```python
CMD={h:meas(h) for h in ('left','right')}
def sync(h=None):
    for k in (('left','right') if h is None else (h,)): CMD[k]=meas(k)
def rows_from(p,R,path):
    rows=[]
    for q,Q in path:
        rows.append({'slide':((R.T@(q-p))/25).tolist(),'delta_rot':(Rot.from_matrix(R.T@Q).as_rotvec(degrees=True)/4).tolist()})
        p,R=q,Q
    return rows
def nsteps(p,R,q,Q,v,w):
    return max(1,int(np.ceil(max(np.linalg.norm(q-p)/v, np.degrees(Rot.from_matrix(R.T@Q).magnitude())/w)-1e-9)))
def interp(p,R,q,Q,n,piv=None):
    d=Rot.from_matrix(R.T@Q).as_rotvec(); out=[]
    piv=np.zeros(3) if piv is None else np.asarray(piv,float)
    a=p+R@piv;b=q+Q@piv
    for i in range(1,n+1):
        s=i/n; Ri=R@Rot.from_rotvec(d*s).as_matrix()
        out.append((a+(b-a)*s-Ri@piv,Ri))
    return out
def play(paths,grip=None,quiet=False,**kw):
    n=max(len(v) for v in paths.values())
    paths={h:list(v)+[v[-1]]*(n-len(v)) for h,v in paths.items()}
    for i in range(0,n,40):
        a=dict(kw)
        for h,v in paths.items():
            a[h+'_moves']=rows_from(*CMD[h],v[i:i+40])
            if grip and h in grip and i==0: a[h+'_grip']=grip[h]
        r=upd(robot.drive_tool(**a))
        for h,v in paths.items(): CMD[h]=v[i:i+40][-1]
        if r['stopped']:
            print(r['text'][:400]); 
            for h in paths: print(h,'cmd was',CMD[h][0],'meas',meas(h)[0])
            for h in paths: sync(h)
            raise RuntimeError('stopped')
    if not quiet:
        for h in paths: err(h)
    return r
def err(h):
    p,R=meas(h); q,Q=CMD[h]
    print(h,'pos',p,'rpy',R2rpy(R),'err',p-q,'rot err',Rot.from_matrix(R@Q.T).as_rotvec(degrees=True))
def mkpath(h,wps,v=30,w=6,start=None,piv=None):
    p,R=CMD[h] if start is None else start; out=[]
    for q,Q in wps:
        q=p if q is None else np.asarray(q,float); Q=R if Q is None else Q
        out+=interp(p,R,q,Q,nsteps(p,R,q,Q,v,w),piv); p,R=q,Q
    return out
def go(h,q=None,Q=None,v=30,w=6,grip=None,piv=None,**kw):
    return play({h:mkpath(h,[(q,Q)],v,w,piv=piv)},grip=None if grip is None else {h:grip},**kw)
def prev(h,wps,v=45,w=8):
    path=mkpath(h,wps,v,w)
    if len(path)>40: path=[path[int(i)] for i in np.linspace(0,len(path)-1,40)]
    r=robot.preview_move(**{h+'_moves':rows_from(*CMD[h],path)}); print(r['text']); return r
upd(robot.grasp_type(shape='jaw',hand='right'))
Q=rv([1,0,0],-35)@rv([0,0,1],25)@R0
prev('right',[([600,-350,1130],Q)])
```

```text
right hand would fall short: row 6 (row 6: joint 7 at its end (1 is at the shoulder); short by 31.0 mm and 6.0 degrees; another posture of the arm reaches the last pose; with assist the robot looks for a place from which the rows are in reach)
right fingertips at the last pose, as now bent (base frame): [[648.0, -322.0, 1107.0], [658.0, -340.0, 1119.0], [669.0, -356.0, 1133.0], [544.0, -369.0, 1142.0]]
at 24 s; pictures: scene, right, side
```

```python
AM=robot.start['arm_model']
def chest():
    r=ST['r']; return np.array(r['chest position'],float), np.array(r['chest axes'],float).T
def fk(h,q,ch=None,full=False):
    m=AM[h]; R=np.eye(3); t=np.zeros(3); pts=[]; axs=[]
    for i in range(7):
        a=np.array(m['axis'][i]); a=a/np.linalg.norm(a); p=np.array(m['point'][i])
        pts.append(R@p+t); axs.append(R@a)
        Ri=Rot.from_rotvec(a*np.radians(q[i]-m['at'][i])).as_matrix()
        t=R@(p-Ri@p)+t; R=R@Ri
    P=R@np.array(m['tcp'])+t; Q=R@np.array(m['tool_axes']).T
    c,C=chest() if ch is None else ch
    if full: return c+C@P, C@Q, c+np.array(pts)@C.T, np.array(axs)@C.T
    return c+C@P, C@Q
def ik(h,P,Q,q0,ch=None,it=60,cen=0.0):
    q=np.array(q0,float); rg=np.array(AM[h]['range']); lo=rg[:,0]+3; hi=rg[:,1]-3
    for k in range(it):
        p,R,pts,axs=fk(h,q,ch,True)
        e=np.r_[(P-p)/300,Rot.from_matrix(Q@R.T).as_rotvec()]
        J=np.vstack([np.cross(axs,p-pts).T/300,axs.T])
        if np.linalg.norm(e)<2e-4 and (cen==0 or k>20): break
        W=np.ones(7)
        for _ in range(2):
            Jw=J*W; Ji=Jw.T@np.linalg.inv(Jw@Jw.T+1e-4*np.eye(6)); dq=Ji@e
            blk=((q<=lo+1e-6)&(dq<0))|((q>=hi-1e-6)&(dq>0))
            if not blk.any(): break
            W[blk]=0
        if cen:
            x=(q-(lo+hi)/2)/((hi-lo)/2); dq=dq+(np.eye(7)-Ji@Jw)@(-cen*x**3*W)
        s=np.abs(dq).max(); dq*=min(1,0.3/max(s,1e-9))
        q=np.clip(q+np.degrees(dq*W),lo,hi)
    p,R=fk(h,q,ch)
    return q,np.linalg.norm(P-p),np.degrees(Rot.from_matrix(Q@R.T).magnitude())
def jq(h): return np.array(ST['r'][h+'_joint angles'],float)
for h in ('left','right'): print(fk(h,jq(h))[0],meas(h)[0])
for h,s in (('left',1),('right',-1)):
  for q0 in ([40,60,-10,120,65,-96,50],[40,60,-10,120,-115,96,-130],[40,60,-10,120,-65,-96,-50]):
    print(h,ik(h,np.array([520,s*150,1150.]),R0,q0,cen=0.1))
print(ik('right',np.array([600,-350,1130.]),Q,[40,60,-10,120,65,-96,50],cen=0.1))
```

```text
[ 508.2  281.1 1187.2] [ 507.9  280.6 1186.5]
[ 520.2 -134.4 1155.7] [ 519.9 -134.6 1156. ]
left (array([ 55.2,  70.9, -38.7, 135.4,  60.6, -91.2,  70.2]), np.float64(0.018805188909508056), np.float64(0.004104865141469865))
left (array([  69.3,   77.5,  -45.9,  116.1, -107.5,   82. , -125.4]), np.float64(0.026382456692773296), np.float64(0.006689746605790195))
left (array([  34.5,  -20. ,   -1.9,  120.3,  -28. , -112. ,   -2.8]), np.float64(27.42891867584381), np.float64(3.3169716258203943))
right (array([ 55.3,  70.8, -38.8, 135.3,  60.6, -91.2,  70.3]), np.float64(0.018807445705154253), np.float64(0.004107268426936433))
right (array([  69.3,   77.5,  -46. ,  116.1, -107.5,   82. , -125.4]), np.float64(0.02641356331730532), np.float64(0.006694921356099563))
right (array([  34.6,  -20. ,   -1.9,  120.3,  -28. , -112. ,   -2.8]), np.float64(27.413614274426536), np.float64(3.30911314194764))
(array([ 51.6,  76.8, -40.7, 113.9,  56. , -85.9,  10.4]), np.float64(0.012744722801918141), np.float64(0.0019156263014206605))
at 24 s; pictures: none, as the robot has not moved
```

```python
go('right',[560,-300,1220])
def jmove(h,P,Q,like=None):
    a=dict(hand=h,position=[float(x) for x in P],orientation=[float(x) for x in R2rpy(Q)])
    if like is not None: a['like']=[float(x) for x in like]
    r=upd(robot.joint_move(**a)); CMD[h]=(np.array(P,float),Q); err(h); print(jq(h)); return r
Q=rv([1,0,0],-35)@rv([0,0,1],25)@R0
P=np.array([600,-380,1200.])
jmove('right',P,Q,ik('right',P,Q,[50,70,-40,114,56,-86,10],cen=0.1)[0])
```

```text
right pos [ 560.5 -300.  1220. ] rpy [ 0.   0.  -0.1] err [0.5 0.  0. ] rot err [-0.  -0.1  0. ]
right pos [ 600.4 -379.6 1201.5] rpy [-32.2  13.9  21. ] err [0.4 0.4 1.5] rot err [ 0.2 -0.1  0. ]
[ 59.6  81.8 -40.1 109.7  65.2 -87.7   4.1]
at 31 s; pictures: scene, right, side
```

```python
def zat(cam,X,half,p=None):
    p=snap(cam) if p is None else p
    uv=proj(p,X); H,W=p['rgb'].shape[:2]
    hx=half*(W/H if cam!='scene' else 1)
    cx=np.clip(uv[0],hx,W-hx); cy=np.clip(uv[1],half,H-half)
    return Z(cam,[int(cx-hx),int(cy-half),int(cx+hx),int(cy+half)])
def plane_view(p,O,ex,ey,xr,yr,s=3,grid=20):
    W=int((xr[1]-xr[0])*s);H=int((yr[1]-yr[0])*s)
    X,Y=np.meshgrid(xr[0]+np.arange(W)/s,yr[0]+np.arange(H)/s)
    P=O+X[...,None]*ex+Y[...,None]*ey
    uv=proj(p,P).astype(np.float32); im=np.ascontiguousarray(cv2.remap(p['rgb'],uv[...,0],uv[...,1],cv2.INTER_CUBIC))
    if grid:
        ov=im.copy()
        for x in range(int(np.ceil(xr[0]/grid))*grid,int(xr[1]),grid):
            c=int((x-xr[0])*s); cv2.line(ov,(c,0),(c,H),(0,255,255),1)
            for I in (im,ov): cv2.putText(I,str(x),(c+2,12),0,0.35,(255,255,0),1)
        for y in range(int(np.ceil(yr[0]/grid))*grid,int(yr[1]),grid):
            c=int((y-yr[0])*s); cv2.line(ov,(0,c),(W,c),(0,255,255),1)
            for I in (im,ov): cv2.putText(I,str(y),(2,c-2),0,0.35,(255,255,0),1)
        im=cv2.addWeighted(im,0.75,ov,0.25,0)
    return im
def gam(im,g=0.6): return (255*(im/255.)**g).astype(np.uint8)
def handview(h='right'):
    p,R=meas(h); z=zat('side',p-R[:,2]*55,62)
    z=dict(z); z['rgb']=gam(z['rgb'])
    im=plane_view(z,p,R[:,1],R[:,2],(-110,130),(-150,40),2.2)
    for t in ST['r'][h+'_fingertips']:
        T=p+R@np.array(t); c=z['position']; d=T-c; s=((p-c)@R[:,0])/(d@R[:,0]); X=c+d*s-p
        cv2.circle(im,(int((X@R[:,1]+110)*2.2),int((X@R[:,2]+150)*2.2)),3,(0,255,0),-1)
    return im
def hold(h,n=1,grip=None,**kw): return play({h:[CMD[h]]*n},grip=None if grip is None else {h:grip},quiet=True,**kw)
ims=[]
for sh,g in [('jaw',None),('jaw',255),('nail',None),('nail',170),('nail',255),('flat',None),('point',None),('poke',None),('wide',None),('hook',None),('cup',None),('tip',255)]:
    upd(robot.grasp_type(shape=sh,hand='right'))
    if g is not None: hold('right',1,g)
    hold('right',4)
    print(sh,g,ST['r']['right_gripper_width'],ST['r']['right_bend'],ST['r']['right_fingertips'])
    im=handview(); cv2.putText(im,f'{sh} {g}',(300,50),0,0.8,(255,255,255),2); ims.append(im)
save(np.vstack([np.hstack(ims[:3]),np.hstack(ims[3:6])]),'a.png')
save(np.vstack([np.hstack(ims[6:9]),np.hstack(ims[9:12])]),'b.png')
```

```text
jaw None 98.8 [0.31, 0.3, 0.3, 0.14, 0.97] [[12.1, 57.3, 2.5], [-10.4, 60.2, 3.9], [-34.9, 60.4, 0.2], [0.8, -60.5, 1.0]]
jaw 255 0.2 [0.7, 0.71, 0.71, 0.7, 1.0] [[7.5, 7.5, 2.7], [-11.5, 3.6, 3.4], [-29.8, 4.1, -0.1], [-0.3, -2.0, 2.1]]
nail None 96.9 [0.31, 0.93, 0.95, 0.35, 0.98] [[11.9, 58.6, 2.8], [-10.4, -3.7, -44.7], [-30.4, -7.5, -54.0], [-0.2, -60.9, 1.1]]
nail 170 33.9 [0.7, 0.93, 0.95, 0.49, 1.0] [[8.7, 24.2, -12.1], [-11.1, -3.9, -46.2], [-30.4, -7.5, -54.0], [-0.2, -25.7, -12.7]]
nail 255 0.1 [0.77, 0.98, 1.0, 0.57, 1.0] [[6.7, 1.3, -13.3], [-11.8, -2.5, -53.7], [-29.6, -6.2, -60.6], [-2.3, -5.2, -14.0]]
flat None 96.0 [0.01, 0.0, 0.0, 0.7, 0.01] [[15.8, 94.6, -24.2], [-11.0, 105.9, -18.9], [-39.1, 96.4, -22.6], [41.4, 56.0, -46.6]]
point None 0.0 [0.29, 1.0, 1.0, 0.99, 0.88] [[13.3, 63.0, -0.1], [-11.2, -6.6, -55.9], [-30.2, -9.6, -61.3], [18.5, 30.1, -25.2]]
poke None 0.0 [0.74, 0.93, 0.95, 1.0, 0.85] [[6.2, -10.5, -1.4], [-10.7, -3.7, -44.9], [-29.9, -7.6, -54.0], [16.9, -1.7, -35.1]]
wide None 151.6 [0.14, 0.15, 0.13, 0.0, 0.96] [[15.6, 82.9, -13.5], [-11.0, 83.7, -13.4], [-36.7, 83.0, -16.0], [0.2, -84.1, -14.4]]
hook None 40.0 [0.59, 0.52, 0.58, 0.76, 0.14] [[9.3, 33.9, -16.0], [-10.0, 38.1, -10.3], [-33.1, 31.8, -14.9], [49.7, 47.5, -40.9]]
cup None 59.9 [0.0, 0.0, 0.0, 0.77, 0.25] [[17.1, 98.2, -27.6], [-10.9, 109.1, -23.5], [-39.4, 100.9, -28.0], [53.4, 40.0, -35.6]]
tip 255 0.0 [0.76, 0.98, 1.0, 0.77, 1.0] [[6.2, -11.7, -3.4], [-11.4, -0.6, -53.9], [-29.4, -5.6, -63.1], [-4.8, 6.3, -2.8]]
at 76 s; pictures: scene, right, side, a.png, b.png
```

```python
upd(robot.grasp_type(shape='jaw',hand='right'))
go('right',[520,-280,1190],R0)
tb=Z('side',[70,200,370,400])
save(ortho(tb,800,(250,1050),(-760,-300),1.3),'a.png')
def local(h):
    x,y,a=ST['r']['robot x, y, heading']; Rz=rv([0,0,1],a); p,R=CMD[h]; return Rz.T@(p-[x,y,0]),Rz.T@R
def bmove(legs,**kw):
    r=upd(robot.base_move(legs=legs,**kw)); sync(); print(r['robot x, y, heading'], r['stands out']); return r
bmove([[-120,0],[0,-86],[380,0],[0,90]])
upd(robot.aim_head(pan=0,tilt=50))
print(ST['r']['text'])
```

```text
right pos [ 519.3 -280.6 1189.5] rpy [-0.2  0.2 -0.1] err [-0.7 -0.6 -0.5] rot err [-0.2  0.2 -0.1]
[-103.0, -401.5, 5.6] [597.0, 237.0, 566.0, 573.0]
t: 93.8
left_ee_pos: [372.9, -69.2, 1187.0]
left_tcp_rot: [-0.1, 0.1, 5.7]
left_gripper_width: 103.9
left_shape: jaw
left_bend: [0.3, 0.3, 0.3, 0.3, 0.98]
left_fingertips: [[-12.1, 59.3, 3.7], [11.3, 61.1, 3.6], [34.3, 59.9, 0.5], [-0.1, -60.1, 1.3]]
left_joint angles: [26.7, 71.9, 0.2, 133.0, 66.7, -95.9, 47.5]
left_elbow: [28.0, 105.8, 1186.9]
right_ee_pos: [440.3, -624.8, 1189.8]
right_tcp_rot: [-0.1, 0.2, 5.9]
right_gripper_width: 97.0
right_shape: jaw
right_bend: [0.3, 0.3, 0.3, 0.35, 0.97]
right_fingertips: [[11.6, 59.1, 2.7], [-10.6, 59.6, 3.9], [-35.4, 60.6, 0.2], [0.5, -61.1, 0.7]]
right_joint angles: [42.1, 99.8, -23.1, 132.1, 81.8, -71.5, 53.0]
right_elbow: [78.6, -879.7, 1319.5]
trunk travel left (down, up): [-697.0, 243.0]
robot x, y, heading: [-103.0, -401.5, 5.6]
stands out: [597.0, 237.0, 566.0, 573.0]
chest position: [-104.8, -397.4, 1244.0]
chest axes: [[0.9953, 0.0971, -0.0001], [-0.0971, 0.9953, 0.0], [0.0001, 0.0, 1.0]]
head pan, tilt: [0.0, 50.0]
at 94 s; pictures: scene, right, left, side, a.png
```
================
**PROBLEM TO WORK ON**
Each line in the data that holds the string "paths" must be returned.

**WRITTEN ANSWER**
def play(paths,grip=None,quiet=False,**kw):
    n=max(len(v) for v in paths.values())
    paths={h:list(v)+[v[-1]]*(n-len(v)) for h,v in paths.items()}
        for h,v in paths.items():
        for h,v in paths.items(): CMD[h]=v[i:i+40][-1]
            for h in paths: print(h,'cmd was',CMD[h][0],'meas',meas(h)[0])
            for h in paths: sync(h)
        for h in paths: err(h)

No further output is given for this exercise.